HD,

“… Of course, if I shared that with W, she would say that such thinking is a product of my low self-esteem, that it is insulting to her that I would think she was being so manipulative, etc.”

What I think you need to focus on is that it is insulting to YOU that SHE is being so manipulative. This is where you need to use the ground rules of therapy to your advantage. If you feel manipulated, then you are manipulated and the other person needs to acknowledge that (even if they don’t agree with it). But by saying this you turn it around on her. And if you do it in session, the MC can see it, then s/he can confront your wife about this, not you. Let the MC be the bad guy, you pay him/her enough. You can then play the good guy.

Also, it brings her motives into the open. She knows what she is doing, but you can’t prove it (your word against hers). And if you can’t prove it, she doesn’t have to acknowledge it, she doesn’t have to change, and she can hold on to the power.

To me, this type of indignation from your wife is just a smoke screen. She is turning things around on you first, by denying the validity of your feelings and then getting mad to keep you from challenging her. My wife does the exact same thing. I got tired of accommodating her so I challenged her. This created a lot of fighting, but in the end she has learned to recognize (somewhat) the things she is doing and to back off.

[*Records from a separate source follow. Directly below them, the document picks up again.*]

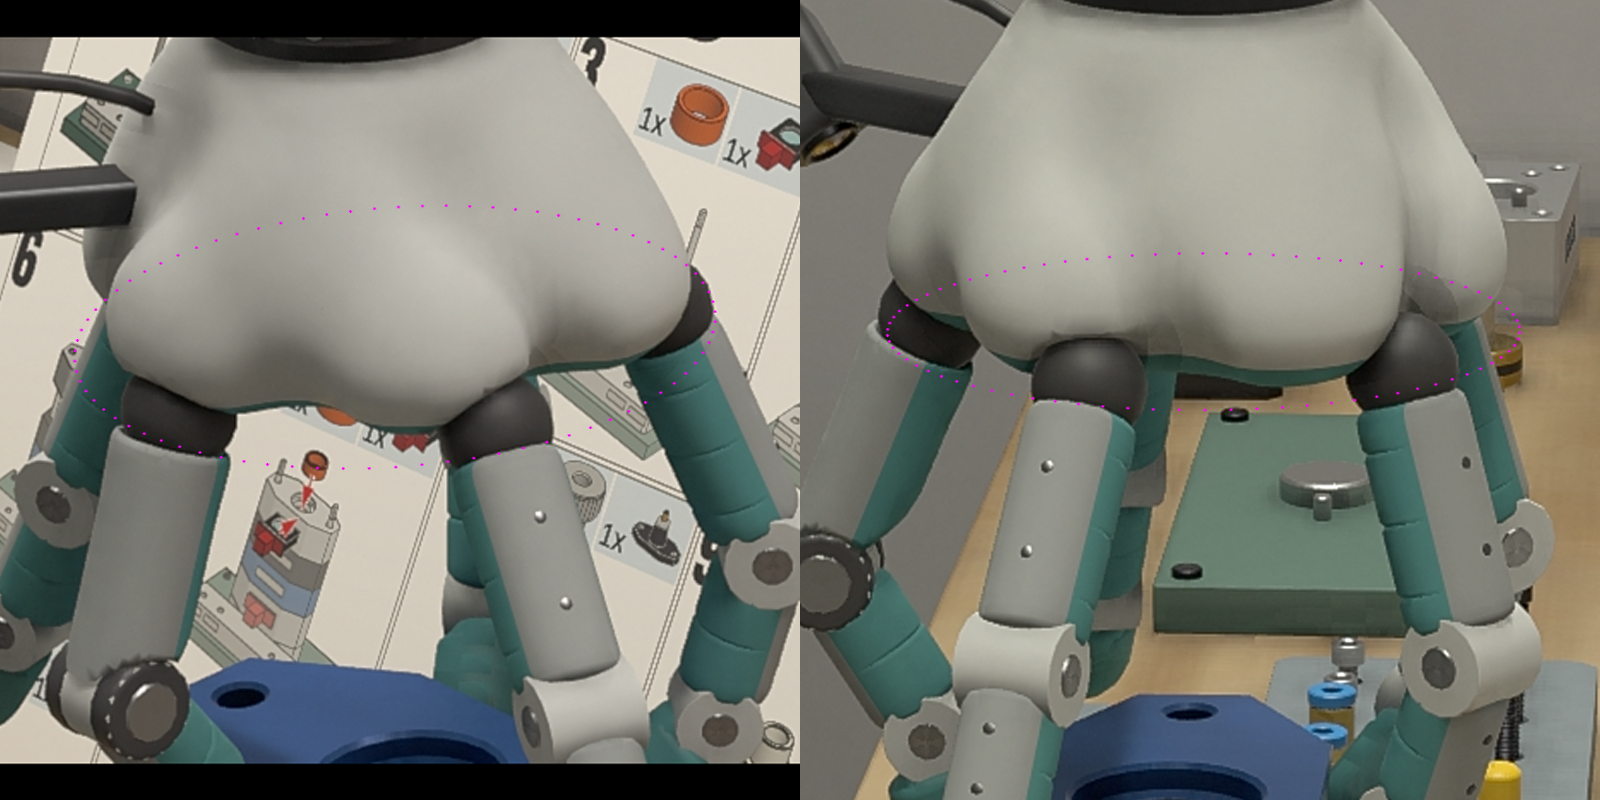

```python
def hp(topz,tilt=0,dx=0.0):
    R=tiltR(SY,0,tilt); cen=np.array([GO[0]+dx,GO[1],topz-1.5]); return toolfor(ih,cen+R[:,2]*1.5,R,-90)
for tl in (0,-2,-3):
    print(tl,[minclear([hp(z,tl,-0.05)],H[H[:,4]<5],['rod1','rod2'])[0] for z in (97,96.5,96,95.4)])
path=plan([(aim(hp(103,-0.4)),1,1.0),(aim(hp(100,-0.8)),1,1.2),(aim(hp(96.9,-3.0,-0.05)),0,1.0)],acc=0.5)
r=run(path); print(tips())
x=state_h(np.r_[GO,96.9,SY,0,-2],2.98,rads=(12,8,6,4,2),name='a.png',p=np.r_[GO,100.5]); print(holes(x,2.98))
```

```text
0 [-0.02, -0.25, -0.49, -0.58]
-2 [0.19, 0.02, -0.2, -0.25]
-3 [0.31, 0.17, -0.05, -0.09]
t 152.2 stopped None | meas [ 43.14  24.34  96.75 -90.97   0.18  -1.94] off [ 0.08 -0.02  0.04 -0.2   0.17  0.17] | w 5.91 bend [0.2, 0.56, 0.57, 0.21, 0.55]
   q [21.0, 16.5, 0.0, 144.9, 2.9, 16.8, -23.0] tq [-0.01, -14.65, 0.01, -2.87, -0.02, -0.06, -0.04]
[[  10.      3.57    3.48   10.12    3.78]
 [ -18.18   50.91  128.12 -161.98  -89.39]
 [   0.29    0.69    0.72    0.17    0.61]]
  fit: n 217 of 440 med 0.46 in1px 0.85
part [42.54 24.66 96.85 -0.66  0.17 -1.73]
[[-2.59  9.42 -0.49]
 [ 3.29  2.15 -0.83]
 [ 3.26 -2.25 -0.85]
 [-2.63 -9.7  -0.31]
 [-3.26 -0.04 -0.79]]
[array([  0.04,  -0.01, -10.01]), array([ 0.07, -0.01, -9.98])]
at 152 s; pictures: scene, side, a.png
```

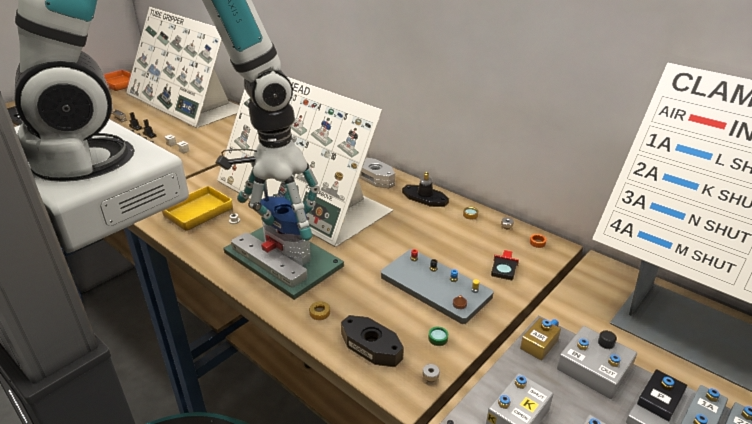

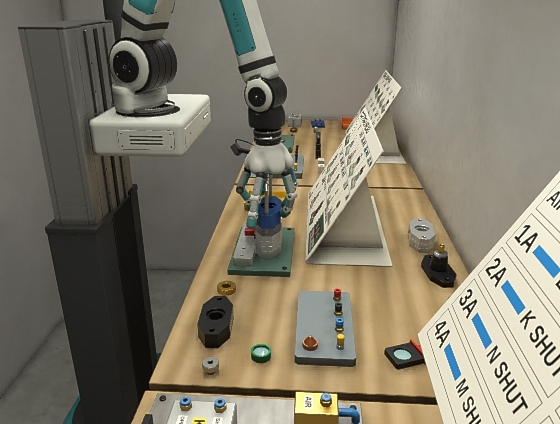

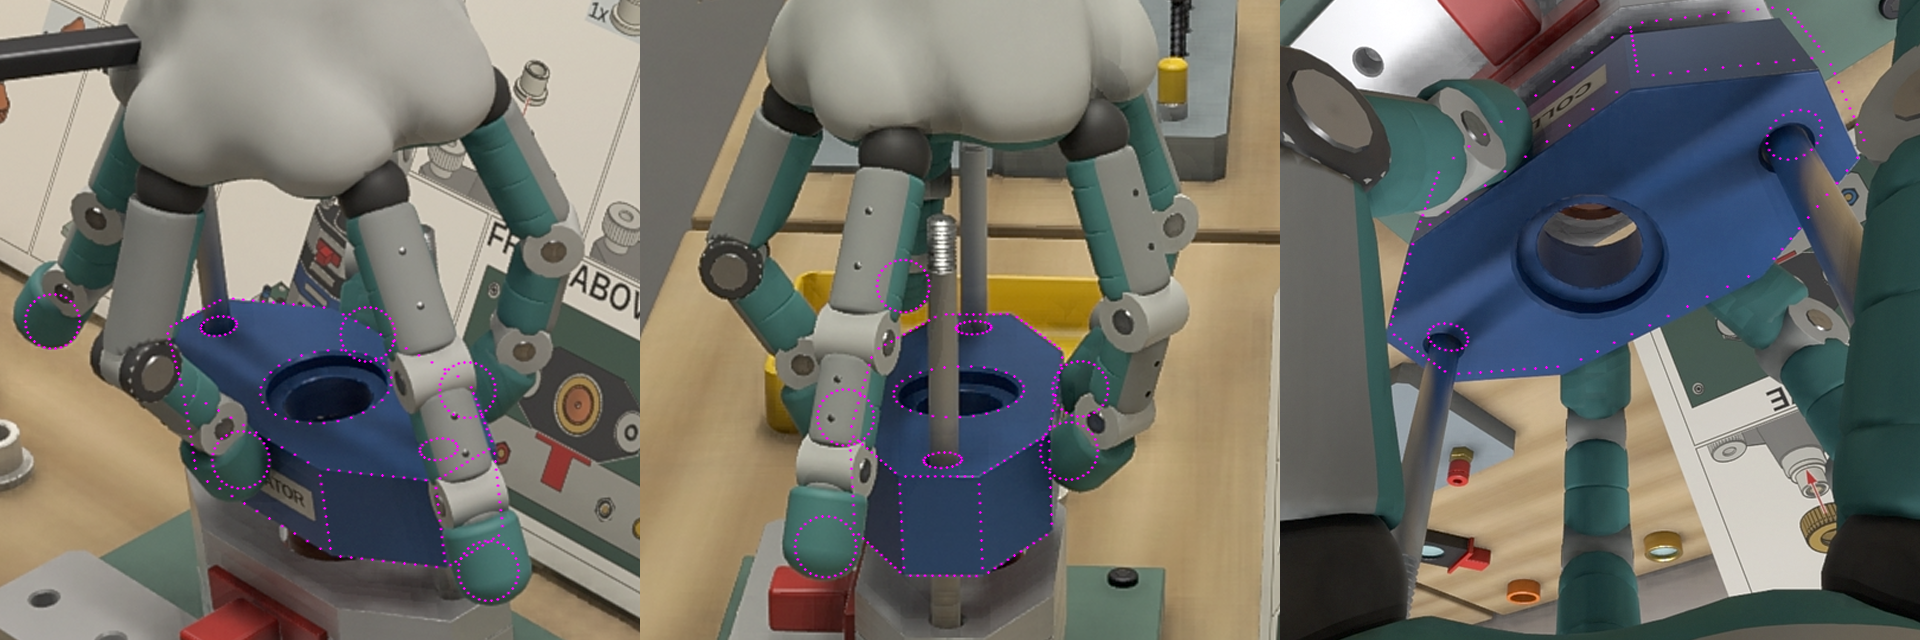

Every time I bring something up she gets mad, but as I mentioned elsewhere, it is just like taming a wild horse. Let them buck and go crazy for a while, but do not back down. They eventually settle down and get used to the new rules. I don’t know if this confrontational approach will work for you, but it was the only thing I felt I could do.

It is all about asserting myself, pushing the boundaries back that she had pushed so far as to encroach into my space. The only one who can say your boundaries are being violated is you. Say it in a polite manner and she will have no recourse. All she can do is vent. All you need to do is hold your ground.